Posted at Aug 11, 2016 @ 10:32am Web hosting

CMS

In the world of Content Management Systems (CMS) there are 3 major contenders: WordPress, Joomla, and Drupal. If you are creating a new website, you may be asking yourself which one is best. All three have their own pros and cons, and all three are free to use, open-source software. Let’s take a brief look at each one to see which CMS is right for you.

 

WordPress

Created back in 2003 and currently running on more than 70 million websites, WordPress is by far the most popular CMS out there. It started out as just a simple blogging tool, but has evolved into a full, feature-rich, content management system. With it’s extremely easy to use interface, you can create a website in only a matter of minutes. Plus, with the endless amount of free themes and plugins available for WordPress, it’s easy to make your website look great. However, popularity does have it’s drawbacks. For instance, WordPress is one of the biggest targets for hackers. It is critical you keep it up-to-date to prevent attacks on your website. Regardless, with it’s intuitive design and countless number of free customizations, this easy to manage CMS demonstrates why it’s a popular choice.

 

Joomla

Considered the second most popular CMS out there, Joomla is also easy to use, but is a bit more complex and requires a higher skill level than WordPress. It has less free customizations when compared to WordPress, however when it comes to E-Commerce sites, Joomla excels and tends to be a favorite choice. It is also considered to have one of the strongest developer communities.

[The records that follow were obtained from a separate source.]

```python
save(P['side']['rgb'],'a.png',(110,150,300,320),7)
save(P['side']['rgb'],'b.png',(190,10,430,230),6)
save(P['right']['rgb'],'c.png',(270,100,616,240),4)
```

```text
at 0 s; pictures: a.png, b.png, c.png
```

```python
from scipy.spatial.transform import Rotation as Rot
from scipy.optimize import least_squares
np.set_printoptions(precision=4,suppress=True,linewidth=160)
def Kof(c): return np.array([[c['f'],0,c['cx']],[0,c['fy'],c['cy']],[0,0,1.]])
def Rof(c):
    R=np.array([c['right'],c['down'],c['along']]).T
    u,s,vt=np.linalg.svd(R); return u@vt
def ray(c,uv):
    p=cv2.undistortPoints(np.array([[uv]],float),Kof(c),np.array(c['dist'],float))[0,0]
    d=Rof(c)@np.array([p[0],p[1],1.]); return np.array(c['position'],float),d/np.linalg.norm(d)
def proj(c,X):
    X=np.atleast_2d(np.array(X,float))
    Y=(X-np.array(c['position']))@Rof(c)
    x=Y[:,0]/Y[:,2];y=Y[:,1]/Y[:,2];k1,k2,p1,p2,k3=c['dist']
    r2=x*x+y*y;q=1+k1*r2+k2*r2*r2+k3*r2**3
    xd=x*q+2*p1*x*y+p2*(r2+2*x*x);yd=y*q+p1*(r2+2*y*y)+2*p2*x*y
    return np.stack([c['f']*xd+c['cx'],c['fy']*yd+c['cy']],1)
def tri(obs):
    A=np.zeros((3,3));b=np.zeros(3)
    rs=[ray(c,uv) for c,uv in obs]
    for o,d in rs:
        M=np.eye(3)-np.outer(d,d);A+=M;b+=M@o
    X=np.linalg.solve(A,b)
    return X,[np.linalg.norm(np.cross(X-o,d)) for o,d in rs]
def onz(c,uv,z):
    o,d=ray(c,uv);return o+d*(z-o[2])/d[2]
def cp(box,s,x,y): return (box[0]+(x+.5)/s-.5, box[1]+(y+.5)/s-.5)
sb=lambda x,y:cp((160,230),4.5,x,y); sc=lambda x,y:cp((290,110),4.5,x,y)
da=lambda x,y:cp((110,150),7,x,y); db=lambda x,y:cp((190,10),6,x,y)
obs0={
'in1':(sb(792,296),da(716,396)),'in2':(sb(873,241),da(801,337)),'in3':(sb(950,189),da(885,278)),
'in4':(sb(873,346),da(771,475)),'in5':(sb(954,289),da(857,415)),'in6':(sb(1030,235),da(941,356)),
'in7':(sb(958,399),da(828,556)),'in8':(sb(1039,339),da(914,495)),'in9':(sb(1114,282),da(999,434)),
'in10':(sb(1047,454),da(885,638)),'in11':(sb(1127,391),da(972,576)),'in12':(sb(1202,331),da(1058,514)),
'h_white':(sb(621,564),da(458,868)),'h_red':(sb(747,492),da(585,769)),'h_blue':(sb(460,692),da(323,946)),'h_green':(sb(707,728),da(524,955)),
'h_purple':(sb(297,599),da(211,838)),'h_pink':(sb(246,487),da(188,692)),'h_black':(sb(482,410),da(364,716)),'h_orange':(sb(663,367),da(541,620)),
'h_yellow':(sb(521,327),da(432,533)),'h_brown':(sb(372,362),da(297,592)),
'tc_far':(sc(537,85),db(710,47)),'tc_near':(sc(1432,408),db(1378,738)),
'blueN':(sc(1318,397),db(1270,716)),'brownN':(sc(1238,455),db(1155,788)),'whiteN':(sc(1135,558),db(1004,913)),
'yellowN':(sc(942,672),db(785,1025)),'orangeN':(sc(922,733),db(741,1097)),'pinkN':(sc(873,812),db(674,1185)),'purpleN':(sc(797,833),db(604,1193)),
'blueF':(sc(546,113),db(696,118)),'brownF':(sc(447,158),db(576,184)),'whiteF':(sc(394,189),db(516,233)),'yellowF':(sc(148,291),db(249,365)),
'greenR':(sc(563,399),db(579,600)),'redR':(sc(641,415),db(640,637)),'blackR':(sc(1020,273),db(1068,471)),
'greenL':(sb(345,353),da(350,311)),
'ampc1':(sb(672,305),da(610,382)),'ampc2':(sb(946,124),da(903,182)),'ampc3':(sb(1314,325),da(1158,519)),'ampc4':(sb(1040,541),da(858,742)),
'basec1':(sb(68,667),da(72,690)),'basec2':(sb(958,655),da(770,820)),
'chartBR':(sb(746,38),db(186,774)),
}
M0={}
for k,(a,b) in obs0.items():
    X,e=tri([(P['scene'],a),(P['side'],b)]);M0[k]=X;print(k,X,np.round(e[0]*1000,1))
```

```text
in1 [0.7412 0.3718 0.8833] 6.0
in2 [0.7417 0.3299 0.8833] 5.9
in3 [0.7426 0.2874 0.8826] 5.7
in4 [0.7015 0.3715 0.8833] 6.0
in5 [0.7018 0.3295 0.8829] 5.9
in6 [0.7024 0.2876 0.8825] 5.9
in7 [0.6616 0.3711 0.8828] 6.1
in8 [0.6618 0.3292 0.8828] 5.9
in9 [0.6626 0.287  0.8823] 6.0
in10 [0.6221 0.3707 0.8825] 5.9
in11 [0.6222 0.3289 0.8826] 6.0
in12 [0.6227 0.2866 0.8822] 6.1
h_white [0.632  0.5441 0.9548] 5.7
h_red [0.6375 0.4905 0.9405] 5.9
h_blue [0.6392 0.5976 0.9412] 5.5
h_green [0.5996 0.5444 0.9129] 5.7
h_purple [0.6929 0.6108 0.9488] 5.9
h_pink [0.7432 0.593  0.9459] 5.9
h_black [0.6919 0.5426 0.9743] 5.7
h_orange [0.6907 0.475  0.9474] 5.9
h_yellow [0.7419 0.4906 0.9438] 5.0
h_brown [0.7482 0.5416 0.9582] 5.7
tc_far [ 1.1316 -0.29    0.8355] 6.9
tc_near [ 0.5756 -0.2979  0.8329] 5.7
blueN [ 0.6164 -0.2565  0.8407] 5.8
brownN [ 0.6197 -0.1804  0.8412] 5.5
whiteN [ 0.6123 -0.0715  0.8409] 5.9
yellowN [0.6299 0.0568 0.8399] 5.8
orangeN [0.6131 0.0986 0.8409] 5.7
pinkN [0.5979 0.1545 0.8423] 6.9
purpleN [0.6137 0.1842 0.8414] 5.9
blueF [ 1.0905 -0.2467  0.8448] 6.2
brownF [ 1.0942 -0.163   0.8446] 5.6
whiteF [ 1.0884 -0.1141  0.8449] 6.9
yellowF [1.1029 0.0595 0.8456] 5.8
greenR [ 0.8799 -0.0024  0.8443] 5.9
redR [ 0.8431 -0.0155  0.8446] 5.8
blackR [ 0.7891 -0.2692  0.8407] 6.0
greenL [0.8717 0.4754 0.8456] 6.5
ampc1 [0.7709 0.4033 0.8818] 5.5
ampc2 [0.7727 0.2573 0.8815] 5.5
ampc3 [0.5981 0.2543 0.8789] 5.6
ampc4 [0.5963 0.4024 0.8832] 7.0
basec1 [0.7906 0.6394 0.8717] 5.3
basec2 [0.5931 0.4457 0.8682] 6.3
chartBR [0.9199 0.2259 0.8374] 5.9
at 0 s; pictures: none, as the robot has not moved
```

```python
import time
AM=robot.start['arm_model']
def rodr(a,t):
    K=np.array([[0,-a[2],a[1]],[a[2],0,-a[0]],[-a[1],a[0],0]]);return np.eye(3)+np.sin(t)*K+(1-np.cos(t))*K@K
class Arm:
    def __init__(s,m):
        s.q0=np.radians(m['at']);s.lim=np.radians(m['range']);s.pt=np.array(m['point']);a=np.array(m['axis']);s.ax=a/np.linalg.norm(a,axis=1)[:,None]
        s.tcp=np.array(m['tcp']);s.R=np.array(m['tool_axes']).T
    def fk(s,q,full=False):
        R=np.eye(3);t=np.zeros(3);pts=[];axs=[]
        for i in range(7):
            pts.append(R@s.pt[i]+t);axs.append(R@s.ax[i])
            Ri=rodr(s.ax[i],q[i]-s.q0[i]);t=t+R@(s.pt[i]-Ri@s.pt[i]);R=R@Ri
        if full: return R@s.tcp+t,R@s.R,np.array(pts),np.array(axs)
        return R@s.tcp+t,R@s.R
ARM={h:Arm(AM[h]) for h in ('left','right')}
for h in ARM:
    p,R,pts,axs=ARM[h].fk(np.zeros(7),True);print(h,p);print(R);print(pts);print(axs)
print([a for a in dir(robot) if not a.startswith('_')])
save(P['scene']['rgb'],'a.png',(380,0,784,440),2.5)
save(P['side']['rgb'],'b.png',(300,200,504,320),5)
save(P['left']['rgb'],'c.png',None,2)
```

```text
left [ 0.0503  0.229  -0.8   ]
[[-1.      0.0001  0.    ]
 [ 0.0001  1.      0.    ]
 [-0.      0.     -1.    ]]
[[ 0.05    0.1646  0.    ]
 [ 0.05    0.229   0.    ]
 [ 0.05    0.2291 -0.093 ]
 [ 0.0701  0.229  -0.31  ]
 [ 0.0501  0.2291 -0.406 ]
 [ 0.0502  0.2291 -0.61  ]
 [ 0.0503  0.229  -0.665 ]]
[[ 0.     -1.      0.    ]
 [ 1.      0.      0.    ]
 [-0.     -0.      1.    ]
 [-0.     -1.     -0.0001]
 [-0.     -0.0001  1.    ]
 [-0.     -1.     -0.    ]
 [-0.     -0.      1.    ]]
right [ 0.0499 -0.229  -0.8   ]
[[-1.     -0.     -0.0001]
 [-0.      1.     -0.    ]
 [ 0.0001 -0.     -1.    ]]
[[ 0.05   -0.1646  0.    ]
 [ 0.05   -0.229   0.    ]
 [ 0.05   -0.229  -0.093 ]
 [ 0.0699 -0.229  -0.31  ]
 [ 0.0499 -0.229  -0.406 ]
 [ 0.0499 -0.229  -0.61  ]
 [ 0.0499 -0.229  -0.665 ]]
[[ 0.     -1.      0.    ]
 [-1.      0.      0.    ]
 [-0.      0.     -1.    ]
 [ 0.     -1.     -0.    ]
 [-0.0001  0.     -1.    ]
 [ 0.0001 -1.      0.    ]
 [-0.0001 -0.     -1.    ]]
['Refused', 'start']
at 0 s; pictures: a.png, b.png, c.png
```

Joomla is based on PHP and MySQL, giving more advanced developers the ability to create a powerful web application. With a minor amount of effort into learning Joomla’s terminology and structure, you can go on to create a fairly complex website. If you are looking for something still fairly easy, but with more flexibility than WordPress, Joomla might be the one for you.

 

Drupal

Drupal is ranked as the third most popular CMS in the world. It is regarded as the most complex, with the highest learning curve of the three. Drupal has a greater amount of free customizations and themes available when compared to Joomla, but less than WordPress. It is considered to be one of the most versatile and robust content management systems available today. When it comes to websites that contain a large amount of complex data with heavy visitor traffic, Drupal is an excellent choice due to the speed and strength from its advanced structure. However, all of this comes at the cost of needing more experience and expertise to truly utilize this powerful, developer friendly CMS. If you are looking for an enterprise-ready CMS that will scale with your growing business, look no further than Drupal.

 

Whether you are a beginner looking to start a blog, an expert developer creating a complex, versatile site, or somewhere in between, one of these three CMS applications will definitely get the job done. Best of all, they are free to use and support simple one-click installations. So if you are currently hosted on TurnKey Internet’s cloud platform, getting started couldn’t be any easier! The question then becomes not which one is best, but instead, which one is best for you.